А недавно Люминий с дружками отчебучил такое, что даже старушки развели руками.
Люминий со своим дружком раздобыл где-то обезьяну, нарядил ее в женское платье и отвез в церковь. Ростом и комплекцией обезьяна походила на небольшую согбенную старушку. Ее обрядили в длинное платье и вязаную красную кофту с длинным рукавом, повязали платок, приклеили к ушам скотчем дужки очков, к ногам привязали туфли, шерсть на лице и руках подбрили. Обезьяна двадцать лет прослужила в цирке, она была ученой, старой и послушной. А чтобы она не выкинула какой-нибудь фортель, ее напоили водкой с сахаром.
Когда двое парней явились на вечернюю службу в храм, поддерживая под руки ветхую старушку, никто ничего не заподозрил. Они встали сбоку, у стены, и вели себя вполне пристойно. Старушка крестилась, когда все крестились, и кланялась, когда все кланялись. Но когда народ двинулся целовать крест, случился конфуз. Поддерживаемая под руки старушка в красной кофте с благоговением приложилась к кресту, склонилась к руке священника — и вдруг подняла голову, оскалилась и захохотала.
На самом деле она, конечно, не захохотала, а закричала, но крик ее был таким диким, таким невероятным и возмутительным в мирной церкви, что люди с воплем бросились вон из храма, словно перед ними явился сам дьявол.

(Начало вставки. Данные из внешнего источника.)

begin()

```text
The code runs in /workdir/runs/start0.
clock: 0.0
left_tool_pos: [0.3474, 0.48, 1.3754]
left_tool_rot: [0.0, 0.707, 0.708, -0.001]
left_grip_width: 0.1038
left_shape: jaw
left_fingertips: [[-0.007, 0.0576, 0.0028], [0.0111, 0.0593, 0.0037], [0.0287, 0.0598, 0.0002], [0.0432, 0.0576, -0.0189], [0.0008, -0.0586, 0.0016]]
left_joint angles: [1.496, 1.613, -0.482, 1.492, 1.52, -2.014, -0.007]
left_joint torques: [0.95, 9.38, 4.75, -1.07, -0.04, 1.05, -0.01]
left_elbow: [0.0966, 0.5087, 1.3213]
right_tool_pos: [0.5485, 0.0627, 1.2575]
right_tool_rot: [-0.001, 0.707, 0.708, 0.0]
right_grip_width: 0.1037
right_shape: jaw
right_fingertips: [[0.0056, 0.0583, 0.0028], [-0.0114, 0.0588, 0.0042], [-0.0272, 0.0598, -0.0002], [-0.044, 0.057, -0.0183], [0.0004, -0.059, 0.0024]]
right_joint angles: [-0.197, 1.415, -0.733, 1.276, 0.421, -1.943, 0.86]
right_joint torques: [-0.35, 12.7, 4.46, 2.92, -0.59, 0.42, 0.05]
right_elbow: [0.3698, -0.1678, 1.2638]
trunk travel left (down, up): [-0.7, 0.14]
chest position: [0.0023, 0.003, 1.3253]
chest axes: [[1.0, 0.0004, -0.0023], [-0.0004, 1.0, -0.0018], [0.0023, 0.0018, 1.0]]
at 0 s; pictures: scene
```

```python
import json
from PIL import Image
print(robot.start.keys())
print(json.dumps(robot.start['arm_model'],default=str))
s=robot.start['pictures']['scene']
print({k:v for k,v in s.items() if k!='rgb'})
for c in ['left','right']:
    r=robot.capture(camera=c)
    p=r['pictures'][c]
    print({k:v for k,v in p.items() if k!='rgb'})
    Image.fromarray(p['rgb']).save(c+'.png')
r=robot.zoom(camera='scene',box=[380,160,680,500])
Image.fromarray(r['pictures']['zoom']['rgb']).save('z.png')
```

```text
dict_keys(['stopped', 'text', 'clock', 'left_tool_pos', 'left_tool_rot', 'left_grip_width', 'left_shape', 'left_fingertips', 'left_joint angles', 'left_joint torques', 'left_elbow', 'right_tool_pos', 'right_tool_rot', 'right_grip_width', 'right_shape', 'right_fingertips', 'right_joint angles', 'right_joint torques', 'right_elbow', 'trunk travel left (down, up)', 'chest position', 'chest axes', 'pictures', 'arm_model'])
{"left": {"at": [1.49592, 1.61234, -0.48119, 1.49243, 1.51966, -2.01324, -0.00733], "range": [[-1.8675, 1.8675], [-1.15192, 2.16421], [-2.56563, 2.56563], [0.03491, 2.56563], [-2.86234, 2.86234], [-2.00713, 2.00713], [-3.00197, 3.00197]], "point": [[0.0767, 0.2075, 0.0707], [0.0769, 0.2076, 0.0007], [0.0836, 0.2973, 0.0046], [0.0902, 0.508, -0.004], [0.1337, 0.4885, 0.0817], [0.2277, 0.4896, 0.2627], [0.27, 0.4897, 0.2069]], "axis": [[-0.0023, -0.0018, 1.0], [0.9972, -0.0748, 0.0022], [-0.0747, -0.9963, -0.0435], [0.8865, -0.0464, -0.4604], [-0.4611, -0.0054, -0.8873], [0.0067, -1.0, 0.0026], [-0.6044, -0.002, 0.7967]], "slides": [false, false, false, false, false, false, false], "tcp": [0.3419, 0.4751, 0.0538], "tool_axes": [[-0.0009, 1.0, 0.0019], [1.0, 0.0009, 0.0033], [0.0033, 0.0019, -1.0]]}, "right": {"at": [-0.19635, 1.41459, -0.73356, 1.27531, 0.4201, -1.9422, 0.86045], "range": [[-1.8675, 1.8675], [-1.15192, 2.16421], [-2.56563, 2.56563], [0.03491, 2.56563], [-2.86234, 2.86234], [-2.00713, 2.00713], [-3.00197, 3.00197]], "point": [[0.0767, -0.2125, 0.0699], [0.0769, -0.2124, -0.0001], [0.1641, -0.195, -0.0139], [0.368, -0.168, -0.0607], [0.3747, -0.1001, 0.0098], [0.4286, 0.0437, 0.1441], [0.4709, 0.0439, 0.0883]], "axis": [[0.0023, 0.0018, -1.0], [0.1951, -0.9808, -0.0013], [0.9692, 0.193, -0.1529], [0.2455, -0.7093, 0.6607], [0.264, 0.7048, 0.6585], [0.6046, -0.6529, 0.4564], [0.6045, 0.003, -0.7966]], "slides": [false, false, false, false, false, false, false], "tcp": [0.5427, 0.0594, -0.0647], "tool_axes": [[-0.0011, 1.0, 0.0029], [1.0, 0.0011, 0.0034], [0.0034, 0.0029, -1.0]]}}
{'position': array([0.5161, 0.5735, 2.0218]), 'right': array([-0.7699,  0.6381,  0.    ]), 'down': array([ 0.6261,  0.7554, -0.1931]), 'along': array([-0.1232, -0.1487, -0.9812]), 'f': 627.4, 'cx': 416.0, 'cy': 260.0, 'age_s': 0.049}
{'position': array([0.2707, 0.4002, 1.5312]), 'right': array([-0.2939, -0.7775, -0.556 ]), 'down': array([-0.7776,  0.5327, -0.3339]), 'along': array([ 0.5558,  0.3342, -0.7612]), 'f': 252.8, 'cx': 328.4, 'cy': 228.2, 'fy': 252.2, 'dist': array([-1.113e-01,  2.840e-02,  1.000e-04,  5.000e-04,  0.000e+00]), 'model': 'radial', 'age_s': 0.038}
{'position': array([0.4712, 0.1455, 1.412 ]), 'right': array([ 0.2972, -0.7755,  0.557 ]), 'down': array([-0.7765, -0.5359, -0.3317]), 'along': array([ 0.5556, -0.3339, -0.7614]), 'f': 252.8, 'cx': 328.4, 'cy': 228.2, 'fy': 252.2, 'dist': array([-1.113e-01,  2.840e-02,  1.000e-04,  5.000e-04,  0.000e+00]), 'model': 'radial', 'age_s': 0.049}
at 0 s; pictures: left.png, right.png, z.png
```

Священник в ужасе отпрянул, увидев перед собой оскаленную обезьянью рожу в очках, и попытался было стукнуть зверя крестом, но обезьяна вырвалась, метнулась прочь и заскакала, запрыгала по храму, вопя и размахивая длинными ручищами. Она содрала с себя очки и платок, потеряла туфлю и принялась рвать на себе платье. Мужчины бросились ловить ее, но она не давалась — носилась по церкви, приплясывая и вопя, пока ей на голову не надели ведро. Тогда она вдруг замерла, сжалась, заскулила и позволила вывести себя из церкви.
Это был неслыханный скандал и позор. Пожилые женщины боялись появляться на улице в красных кофтах, а священник во время причастия замирал, когда какая-нибудь старушка, поцеловав крест, вдруг поднимала голову.
— Это кто там, бабушка? — крикнула из-за двери Любинька.
— Слава это.
— У которого голос?
— Он самый.
Любиньке нравился голос Люминия, хотя что такого она в его голосе нашла — Свинина Ивановна не понимала.
— Тут делов-то! — Люминий вытащил из кармана плоскогубцы. — За полчаса сделаю.
— А я пока картошечки поставлю.
Она вошла к Любиньке и закрыла за собой дверь.
— Он зачем к нам, бабушка? — спросила девушка. — По делам?
— По делам. Кажется мне, что он в тебя это… понимаешь?
— Что понимаешь? — голос Любиньки дрогнул. — Что — это?
— Сама догадайся.
— Больно надо! — вспыхнула Любинька.
— Можно подумать, у нас под дверью очередь из твоих ухажеров…
— Ухажеры! — Лицо Любиньки пошло красными пятнами. — Разве он ухажер?
— А кто же? Я же вижу, не слепая. Неужели не чувствуешь, а?
— У меня еще никогда не было возлюбленного, — ответила шепотом Любинька.
— Ты бы лучше переоделась, — сказала Свинина Ивановна. — Вдруг заглянет — а ты в штанах. Надень юбочку… ножки-то у тебя — огневые, зачем их прятать… мужчины ножки любят…
— Какую юбочку? — с дрожью в голосе спросила Любинька.
— Синенькую, — сказала Свинина Ивановна. — И чулочки. Сама найдешь?
Раскрасневшаяся Любинька кивнула.
Люминий быстро починил проводку и сел за стол. Ел он быстро, жадно, много. Стакан самогона проглотил махом.
— Ты закусывай, закусывай, Славик. — Свинина Ивановна смотрела на Люминия с жалостью. — Может, колбаски?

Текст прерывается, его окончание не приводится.